Der schnauzbärtige, ehemalige Holzfäller und nunmehrige Annaberger Skischulbetreiber Ferdinand Hirscher erwies sich – konträr zum strengen Aussehen – als freundlicher, zugänglicher, bescheidener Mann. Der mich einmal zum Rennenschauen ins Annaberger Heim einlud. Die aus Den Haag stammende Mama Sylvia kochte Tee. Marcels jüngerer Bruder Leon saß vor dem Computer und Papa Ferdinand griff immer wieder zum Handy, wenn Marcel aus Beaver Creek anrief. Seit ich Ohrenzeuge der Gespräche wurde, weiß ich, dass man auch nach 30 Reporter-Saisonen auf Weltcuppisten noch kein Ski-Fachmann ist.
Dem Ferdl, wie ihn Marcel nennt, reichte eine kurze TV-Einblendung einer vermeintlich harmlosen Passagen, um seinen Junior zu warnen. "Dort fahrst ma bitte ja net voll" Um dann nach Ende des Telefonats seufzend zu sagen: "A Gemeinheit diese Torkombination. Bei der passiert garantiert no was."
Tatsächlich hatte Vater Hirscher aus 8.750 Kilometer Entfernung mehr gesehen und geahnt als der (österreichische) Kurssetzer vor Ort in Colorado. Denn eine halbe Stunde später blieb der Kärntner Speedspezialist Max Franz auf eben dieser Stelle schwer verletzt liegen.
Der Torlaufspezialist Marcel indes hat den Rat befolgt, sich mit Rang 31 begnügt und im selben Winter trotzdem die erste seiner acht Gesamtweltcup-Trophäen gewonnen.

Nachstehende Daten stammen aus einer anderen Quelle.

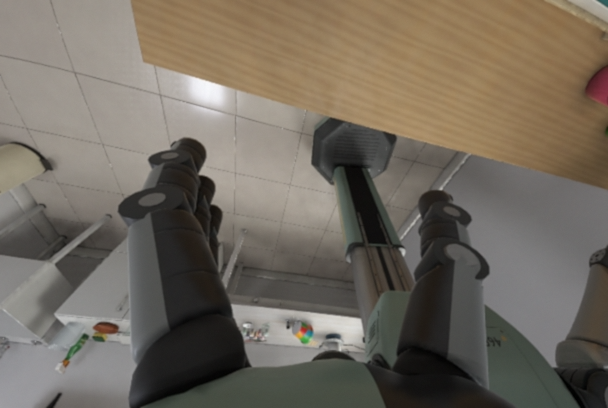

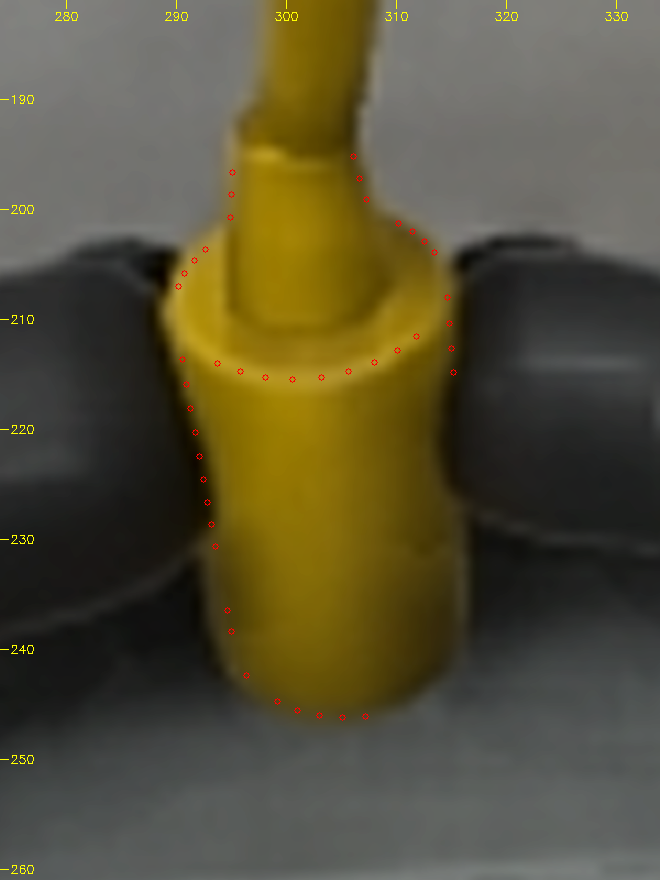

Ob nach den 67 Weltcupsiegen, nach neun Goldmedaillen oder nach den wenigen Niederlagen – der Salzburger geriet nie öffentlich aus der Fassung, war stets begehrt bei Mikrofanträgern. Schlagfertig wie Hermann Maier, diplomatisch fair wie Benjamin Raich. Was Marcel von seinen beiden Jugend-Vorbildern unterschied? Das beklemmende Gefühl, wenn er im Weltcup wo wohnen musste, wo Täler zu eng oder Felsen zu hoch sind. "Länger als fünf Tage halte ich’s an so einem Ort net aus. Aber bitte schreib das net. Sonst sind die Veranstalter bös." Also sei festgehalten. Die Berge drohten dem halben Holländer nur fernab von Dachstein und Tauern auf den Kopf zu fallen. Aber nie im Salzburger Land.